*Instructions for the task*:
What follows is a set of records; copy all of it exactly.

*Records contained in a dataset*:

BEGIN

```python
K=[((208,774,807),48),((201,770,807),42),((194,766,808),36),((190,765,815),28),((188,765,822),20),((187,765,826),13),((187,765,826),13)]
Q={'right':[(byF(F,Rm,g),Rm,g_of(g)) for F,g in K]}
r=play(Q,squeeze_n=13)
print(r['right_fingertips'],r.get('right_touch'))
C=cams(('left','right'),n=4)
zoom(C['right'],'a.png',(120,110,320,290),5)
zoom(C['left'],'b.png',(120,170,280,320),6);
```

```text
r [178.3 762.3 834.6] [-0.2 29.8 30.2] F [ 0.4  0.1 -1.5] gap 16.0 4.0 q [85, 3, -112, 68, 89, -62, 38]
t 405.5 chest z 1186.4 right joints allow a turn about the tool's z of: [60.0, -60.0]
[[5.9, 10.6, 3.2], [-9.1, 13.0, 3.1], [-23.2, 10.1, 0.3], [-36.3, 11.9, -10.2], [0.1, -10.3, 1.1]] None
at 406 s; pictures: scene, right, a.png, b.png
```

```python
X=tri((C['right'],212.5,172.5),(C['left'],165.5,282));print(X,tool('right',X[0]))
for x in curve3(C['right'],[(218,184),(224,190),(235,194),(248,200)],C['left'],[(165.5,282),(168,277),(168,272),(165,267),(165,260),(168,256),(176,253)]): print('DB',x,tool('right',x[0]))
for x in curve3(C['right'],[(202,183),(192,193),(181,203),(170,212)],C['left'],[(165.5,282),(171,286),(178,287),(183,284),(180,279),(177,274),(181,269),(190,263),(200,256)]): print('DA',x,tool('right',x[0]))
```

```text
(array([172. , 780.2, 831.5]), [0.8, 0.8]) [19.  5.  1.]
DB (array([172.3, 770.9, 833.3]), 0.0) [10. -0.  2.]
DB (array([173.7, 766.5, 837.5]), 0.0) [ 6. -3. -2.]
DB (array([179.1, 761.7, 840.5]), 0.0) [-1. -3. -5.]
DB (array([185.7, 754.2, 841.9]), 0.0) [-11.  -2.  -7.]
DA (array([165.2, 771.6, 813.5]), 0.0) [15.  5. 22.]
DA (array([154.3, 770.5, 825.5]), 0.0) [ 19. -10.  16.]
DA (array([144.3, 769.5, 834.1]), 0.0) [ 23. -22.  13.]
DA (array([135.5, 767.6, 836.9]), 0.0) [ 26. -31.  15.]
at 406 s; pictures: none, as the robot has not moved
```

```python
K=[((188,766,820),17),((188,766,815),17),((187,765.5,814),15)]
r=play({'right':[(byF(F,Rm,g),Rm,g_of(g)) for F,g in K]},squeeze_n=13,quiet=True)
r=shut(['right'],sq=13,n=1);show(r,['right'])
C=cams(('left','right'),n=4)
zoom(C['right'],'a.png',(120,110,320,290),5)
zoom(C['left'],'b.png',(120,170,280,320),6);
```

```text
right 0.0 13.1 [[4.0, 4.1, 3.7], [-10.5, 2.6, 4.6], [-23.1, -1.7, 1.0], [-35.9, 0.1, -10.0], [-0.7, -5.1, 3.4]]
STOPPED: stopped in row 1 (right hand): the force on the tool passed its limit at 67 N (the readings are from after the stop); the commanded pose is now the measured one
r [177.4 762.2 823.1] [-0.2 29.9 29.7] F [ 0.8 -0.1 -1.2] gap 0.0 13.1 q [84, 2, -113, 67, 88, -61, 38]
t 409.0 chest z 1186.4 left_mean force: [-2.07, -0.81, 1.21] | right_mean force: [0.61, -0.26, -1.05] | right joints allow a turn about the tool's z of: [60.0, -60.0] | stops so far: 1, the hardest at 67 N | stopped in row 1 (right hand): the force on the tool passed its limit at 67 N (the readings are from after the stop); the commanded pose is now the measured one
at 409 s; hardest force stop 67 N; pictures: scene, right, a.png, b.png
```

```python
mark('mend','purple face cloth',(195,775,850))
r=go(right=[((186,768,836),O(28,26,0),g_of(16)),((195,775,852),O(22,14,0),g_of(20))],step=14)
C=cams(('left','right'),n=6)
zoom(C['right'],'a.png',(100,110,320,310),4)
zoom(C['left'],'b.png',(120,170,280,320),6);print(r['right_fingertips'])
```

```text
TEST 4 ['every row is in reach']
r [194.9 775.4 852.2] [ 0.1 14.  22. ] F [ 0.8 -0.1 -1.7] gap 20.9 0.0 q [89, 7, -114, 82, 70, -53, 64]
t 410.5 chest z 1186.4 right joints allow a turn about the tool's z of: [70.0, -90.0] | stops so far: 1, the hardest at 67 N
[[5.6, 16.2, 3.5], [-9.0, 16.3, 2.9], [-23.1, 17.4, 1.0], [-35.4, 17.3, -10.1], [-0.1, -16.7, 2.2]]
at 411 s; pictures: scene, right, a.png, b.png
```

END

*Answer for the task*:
```python
K=[((208,774,807),48),((201,770,807),42),((194,766,808),36),((190,765,815),28),((188,765,822),20),((187,765,826),13),((187,765,826),13)]
Q={'right':[(byF(F,Rm,g),Rm,g_of(g)) for F,g in K]}
r=play(Q,squeeze_n=13)
print(r['right_fingertips'],r.get('right_touch'))
C=cams(('left','right'),n=4)
zoom(C['right'],'a.png',(120,110,320,290),5)
zoom(C['left'],'b.png',(120,170,280,320),6);
```

```text
r [178.3 762.3 834.6] [-0.2 29.8 30.2] F [ 0.4  0.1 -1.5] gap 16.0 4.0 q [85, 3, -112, 68, 89, -62, 38]
t 405.5 chest z 1186.4 right joints allow a turn about the tool's z of: [60.0, -60.0]
[[5.9, 10.6, 3.2], [-9.1, 13.0, 3.1], [-23.2, 10.1, 0.3], [-36.3, 11.9, -10.2], [0.1, -10.3, 1.1]] None
at 406 s; pictures: scene, right, a.png, b.png
```

```python
X=tri((C['right'],212.5,172.5),(C['left'],165.5,282));print(X,tool('right',X[0]))
for x in curve3(C['right'],[(218,184),(224,190),(235,194),(248,200)],C['left'],[(165.5,282),(168,277),(168,272),(165,267),(165,260),(168,256),(176,253)]): print('DB',x,tool('right',x[0]))
for x in curve3(C['right'],[(202,183),(192,193),(181,203),(170,212)],C['left'],[(165.5,282),(171,286),(178,287),(183,284),(180,279),(177,274),(181,269),(190,263),(200,256)]): print('DA',x,tool('right',x[0]))
```

```text
(array([172. , 780.2, 831.5]), [0.8, 0.8]) [19.  5.  1.]
DB (array([172.3, 770.9, 833.3]), 0.0) [10. -0.  2.]
DB (array([173.7, 766.5, 837.5]), 0.0) [ 6. -3. -2.]
DB (array([179.1, 761.7, 840.5]), 0.0) [-1. -3. -5.]
DB (array([185.7, 754.2, 841.9]), 0.0) [-11.  -2.  -7.]
DA (array([165.2, 771.6, 813.5]), 0.0) [15.  5. 22.]
DA (array([154.3, 770.5, 825.5]), 0.0) [ 19. -10.  16.]
DA (array([144.3, 769.5, 834.1]), 0.0) [ 23. -22.  13.]
DA (array([135.5, 767.6, 836.9]), 0.0) [ 26. -31.  15.]
at 406 s; pictures: none, as the robot has not moved
```

```python
K=[((188,766,820),17),((188,766,815),17),((187,765.5,814),15)]
r=play({'right':[(byF(F,Rm,g),Rm,g_of(g)) for F,g in K]},squeeze_n=13,quiet=True)
r=shut(['right'],sq=13,n=1);show(r,['right'])
C=cams(('left','right'),n=4)
zoom(C['right'],'a.png',(120,110,320,290),5)
zoom(C['left'],'b.png',(120,170,280,320),6);
```

```text
right 0.0 13.1 [[4.0, 4.1, 3.7], [-10.5, 2.6, 4.6], [-23.1, -1.7, 1.0], [-35.9, 0.1, -10.0], [-0.7, -5.1, 3.4]]
STOPPED: stopped in row 1 (right hand): the force on the tool passed its limit at 67 N (the readings are from after the stop); the commanded pose is now the measured one
r [177.4 762.2 823.1] [-0.2 29.9 29.7] F [ 0.8 -0.1 -1.2] gap 0.0 13.1 q [84, 2, -113, 67, 88, -61, 38]
t 409.0 chest z 1186.4 left_mean force: [-2.07, -0.81, 1.21] | right_mean force: [0.61, -0.26, -1.05] | right joints allow a turn about the tool's z of: [60.0, -60.0] | stops so far: 1, the hardest at 67 N | stopped in row 1 (right hand): the force on the tool passed its limit at 67 N (the readings are from after the stop); the commanded pose is now the measured one
at 409 s; hardest force stop 67 N; pictures: scene, right, a.png, b.png
```

```python
mark('mend','purple face cloth',(195,775,850))
r=go(right=[((186,768,836),O(28,26,0),g_of(16)),((195,775,852),O(22,14,0),g_of(20))],step=14)
C=cams(('left','right'),n=6)
zoom(C['right'],'a.png',(100,110,320,310),4)
zoom(C['left'],'b.png',(120,170,280,320),6);print(r['right_fingertips'])
```

```text
TEST 4 ['every row is in reach']
r [194.9 775.4 852.2] [ 0.1 14.  22. ] F [ 0.8 -0.1 -1.7] gap 20.9 0.0 q [89, 7, -114, 82, 70, -53, 64]
t 410.5 chest z 1186.4 right joints allow a turn about the tool's z of: [70.0, -90.0] | stops so far: 1, the hardest at 67 N
[[5.6, 16.2, 3.5], [-9.0, 16.3, 2.9], [-23.1, 17.4, 1.0], [-35.4, 17.3, -10.1], [-0.1, -16.7, 2.2]]
at 411 s; pictures: scene, right, a.png, b.png
```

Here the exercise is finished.